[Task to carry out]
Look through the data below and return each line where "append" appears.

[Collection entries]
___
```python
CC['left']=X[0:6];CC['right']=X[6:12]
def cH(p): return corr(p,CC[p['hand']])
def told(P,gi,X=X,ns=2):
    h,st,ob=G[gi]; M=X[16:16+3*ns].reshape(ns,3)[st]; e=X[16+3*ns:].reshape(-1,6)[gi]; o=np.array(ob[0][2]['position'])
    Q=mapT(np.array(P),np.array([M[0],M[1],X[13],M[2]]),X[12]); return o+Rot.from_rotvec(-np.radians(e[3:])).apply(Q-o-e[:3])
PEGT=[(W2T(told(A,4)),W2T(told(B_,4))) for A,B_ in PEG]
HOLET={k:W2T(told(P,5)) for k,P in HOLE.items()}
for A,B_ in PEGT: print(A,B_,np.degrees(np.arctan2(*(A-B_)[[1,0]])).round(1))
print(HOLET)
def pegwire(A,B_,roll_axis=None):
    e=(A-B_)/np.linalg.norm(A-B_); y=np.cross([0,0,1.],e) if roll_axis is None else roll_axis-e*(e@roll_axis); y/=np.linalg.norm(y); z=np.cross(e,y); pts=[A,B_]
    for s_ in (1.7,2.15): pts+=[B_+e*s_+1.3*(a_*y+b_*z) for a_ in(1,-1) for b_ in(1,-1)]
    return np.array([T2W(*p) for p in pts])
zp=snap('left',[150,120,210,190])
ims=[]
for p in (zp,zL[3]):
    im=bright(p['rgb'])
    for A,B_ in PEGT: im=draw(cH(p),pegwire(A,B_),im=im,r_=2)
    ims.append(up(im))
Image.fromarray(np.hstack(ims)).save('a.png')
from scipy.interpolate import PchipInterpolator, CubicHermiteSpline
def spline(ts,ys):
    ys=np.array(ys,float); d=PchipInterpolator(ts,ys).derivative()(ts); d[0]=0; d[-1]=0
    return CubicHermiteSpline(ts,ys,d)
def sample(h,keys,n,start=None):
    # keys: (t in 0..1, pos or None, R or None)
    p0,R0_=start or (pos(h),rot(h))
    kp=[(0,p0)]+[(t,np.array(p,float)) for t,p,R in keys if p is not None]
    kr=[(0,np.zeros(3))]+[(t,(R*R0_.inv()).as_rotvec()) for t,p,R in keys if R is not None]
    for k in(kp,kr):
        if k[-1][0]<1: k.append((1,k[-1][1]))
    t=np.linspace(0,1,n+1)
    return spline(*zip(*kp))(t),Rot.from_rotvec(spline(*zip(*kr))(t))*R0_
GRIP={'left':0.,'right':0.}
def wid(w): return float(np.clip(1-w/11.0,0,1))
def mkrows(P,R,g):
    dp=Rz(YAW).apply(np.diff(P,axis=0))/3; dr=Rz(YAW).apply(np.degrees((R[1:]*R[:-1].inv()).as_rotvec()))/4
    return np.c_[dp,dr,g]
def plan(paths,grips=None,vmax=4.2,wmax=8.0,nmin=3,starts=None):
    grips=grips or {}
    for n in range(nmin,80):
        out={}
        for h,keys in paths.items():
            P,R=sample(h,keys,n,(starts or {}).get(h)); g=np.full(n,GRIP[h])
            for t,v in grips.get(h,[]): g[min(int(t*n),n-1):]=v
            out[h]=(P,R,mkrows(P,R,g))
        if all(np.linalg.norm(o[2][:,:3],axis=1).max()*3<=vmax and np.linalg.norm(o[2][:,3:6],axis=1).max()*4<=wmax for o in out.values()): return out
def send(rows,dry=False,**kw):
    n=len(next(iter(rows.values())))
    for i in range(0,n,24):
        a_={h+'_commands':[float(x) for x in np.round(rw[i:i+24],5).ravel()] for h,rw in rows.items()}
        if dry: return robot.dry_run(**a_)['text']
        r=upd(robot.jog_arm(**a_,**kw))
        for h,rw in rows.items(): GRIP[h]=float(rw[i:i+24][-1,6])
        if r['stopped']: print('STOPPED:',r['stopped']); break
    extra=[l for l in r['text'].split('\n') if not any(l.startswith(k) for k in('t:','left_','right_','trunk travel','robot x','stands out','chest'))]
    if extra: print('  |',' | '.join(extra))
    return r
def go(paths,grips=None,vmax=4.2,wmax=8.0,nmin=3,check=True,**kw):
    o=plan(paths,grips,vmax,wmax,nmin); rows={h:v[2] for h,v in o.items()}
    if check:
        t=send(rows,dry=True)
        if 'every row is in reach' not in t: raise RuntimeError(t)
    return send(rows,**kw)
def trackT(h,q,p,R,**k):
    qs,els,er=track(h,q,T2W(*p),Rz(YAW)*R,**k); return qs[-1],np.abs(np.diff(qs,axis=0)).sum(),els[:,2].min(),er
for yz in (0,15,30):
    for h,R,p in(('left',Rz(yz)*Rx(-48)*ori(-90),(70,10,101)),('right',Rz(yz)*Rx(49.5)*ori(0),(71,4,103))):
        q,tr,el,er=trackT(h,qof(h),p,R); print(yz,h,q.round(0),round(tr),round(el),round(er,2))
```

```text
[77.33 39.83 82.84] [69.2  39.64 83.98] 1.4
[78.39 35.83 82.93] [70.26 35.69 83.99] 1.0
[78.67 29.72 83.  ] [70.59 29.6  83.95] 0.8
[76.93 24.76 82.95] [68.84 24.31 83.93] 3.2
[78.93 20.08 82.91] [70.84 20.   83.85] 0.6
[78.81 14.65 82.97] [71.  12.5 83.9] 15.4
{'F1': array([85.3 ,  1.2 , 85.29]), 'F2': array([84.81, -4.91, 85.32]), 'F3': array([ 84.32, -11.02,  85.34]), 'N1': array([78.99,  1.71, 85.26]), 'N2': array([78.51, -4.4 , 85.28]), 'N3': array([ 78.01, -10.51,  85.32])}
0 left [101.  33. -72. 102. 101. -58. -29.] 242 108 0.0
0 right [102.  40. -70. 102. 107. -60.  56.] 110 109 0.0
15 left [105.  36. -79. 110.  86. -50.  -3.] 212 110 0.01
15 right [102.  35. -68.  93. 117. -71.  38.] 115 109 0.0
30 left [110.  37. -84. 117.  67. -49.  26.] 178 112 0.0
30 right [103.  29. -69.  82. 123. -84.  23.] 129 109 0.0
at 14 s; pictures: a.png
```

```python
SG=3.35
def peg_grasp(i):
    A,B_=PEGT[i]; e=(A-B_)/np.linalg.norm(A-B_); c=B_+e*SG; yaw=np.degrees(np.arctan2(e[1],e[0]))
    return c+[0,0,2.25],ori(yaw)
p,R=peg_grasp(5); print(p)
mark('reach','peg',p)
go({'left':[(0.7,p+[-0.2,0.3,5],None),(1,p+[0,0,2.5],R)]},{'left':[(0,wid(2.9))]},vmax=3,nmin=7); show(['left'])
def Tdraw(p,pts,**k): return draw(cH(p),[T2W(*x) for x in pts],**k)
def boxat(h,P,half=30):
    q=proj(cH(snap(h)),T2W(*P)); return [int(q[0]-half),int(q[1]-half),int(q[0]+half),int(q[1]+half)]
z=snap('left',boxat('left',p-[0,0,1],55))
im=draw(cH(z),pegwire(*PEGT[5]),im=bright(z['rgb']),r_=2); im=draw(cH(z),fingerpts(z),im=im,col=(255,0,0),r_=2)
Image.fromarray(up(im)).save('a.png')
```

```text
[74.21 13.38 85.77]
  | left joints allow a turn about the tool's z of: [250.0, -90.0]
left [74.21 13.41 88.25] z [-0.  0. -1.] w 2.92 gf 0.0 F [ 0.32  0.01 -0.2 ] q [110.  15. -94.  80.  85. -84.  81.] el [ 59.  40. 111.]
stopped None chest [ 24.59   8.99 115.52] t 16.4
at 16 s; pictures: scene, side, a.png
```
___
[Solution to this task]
    ims.append(up(im))
        if k[-1][0]<1: k.append((1,k[-1][1]))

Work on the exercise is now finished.